The innate immunity is supposed to be properly activated in order to initiate the adaptive immune response, at the same time, averting the toxic overactivations, which inhibit antigen protein expression as well as immune response. Innate immune response is usually activated by host immune system through pathogen-associated molecular patterns (PAMPs) from PRRs, the detecting exogenous motifs.^{190, 47} However, innate immune sensing of RNAs may dampen the immune response, because of the association with inhibition of antigen expression. Specifically, phage RNA polymerases produce dsRNA that is not desired, which may activate innate immunity through PKR, causing the phosphorylation of eIF-2, which can block mRNA translation.¹⁹⁰ In addition, the dsRNA activates RNase L upon binding to OAS,¹⁹¹ leading to degradation of the exogenous RNAs. Moreover, dsRNA bound with MDA-5 and TLR-3 can activate type I IFN. Therefore, several other genes are elicited and inhibit the translation of mRNA.¹⁹² Nevertheless, when mRNA structure is improperly designed, PRRs may also be activated, thus abolishing antigen expression (Figure 7).
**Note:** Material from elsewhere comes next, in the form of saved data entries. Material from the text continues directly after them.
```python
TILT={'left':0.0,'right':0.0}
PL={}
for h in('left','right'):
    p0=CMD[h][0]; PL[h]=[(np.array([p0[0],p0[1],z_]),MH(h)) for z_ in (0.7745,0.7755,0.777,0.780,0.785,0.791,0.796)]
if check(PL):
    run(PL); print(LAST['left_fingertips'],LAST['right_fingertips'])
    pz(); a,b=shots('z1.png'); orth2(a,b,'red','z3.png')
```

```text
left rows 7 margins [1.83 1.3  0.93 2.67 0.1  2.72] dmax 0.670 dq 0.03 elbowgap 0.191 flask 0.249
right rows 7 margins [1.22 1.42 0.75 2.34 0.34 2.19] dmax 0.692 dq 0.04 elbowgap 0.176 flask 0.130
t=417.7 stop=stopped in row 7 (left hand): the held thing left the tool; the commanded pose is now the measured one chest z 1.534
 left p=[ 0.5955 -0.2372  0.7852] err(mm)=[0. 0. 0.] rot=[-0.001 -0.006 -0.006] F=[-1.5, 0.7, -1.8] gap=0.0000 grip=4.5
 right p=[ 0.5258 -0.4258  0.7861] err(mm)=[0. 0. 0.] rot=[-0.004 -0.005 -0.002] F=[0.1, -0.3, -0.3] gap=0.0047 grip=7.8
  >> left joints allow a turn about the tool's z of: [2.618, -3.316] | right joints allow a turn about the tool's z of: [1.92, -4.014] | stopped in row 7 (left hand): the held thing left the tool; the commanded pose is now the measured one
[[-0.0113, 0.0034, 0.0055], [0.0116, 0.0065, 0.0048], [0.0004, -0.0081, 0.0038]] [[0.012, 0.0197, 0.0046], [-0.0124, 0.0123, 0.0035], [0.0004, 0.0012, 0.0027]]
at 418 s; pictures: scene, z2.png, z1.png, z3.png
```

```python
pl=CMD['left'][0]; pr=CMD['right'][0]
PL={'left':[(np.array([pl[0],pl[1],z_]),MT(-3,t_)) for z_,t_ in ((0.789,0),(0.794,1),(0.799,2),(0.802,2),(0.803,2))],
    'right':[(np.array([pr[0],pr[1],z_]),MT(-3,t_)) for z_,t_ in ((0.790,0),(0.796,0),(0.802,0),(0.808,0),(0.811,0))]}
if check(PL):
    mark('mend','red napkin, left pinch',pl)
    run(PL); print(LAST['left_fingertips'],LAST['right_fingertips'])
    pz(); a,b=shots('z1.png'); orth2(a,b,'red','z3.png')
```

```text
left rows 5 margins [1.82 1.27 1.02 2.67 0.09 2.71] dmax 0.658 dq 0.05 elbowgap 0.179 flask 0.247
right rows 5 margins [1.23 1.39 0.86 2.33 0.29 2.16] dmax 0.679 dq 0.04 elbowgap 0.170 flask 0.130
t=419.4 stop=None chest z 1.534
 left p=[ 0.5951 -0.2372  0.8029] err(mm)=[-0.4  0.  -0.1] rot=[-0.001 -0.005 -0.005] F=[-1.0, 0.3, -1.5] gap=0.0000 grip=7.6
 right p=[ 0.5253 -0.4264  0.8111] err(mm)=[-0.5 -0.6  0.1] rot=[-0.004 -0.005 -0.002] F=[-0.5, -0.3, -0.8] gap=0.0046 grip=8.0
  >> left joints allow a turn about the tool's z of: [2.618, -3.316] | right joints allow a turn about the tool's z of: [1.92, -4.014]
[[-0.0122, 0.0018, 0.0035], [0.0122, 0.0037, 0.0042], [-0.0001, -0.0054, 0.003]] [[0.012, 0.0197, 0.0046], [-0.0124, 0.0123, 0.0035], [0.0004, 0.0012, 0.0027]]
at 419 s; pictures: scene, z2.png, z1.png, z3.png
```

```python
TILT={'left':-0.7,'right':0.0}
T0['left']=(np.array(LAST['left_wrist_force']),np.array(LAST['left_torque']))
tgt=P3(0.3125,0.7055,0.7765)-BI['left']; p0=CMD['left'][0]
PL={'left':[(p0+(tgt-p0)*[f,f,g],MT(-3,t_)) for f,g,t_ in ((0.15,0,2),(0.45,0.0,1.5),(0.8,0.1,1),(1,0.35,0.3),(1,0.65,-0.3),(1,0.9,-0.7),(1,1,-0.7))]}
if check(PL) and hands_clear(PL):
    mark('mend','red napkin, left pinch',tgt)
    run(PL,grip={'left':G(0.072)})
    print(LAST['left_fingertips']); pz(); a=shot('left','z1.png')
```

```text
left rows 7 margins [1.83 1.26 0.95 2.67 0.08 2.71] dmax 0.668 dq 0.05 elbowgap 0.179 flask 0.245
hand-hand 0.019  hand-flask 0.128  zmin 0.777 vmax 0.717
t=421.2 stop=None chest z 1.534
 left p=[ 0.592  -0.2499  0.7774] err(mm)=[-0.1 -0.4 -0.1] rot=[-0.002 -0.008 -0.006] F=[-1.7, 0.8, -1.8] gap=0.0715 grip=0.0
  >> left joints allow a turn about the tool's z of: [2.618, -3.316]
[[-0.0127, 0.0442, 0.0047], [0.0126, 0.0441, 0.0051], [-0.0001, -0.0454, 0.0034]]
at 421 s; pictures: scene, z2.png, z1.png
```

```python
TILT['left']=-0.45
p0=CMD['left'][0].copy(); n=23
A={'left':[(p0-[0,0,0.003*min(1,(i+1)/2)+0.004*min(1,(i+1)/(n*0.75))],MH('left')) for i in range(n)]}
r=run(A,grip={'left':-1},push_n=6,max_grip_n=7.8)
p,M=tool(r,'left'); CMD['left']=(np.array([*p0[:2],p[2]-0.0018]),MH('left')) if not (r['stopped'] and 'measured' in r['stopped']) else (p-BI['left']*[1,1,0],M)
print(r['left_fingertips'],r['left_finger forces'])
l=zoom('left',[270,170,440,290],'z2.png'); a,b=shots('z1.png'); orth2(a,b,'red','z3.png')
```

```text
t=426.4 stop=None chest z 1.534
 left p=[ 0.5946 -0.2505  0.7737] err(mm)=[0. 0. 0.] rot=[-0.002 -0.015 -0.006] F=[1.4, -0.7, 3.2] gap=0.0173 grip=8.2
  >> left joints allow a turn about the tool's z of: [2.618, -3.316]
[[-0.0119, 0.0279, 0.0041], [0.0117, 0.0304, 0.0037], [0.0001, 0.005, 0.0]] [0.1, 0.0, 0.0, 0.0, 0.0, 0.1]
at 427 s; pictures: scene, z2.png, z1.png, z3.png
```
4.2.2 Biosafety in various crowds

To accelerate the vaccine development, the population enrolled in trials may be limited than expected. It becomes a concern when the vaccine is designed for people throughout the world, for unknown side effects may emerge in the larger population. Certain groups have specific conditions. In older individuals, a different vaccine formulation or a booster dose is supposed to improve immune responses.¹⁹³ In children, as they usually show increased reactogenicity compared to adults, low-dose vaccines might be required, particularly for mRNA-based vaccines. In pregnant women, the data on the mRNA vaccine is limited, which makes it difficult to expect whether an equivalent immunological response occurs.¹⁹⁴ Furthermore, some evidence suggests that babies suffering enduring adverse consequences may be related to variant CD4⁺ T cell responses in their mothers.¹⁹⁵ In patients on immunosuppressive therapy, immune response to vaccinations is attenuated, which deserves special consideration.¹⁹⁶

4.3.1 Limitations in type

Although some kinds of bacteria and parasites may cause cancer, researches on mRNA vaccines against bacteria and parasites are rare. It can hardly find antigens in the reproduction cycle of bacteria and parasite which can be made into vaccines. Moreover, some bacteria and parasites have the ability to escape from immunity, at the same time, effective but cheap anti-bacterial and anti-parasitic drugs have existed. Therefore, vaccines are intended to fail when assessed by cost/benefit ratio.^{197, 198}

4.3.2 Limitations in effectiveness

The vaccination program's effectiveness depends on convincing efficacy and safety data accompanied by popular public acceptance and inoculation.¹⁹⁹ Vaccine immunogenicity and efficacy depend on the points including packaging, storage, preparation and administration. The risks of improperly performing supply chains are detrimental to the safety and effectiveness of the vaccines, with latent consequences of adverse events.²⁰⁰ Moreover, vaccine hesitancy remains a noteworthy challenge, which has been described as a ‘lack of confidence in vaccination and/or complacency about vaccination’, which may result in deferment or failure to vaccinate.²⁰¹ There are also worries that the political pressure may hasten the development and approval processes, resulting in an ineffective vaccine being released to the public.²⁰²

Taken together, the safety of mRNA cancer vaccines is associated with their ability to encode multiple antigens simultaneously as well as being non-integrating, highly degradable and having no insertional mutagenic potential. In order to develop a safe and effective mRNA vaccine, pre-clinical trials must be done with caution to avoid severe adverse events. Even after approval, long-term safety and efficacy data are required. Moreover, cooperation between international organizations provides solid funding insurance for mRNA vaccines.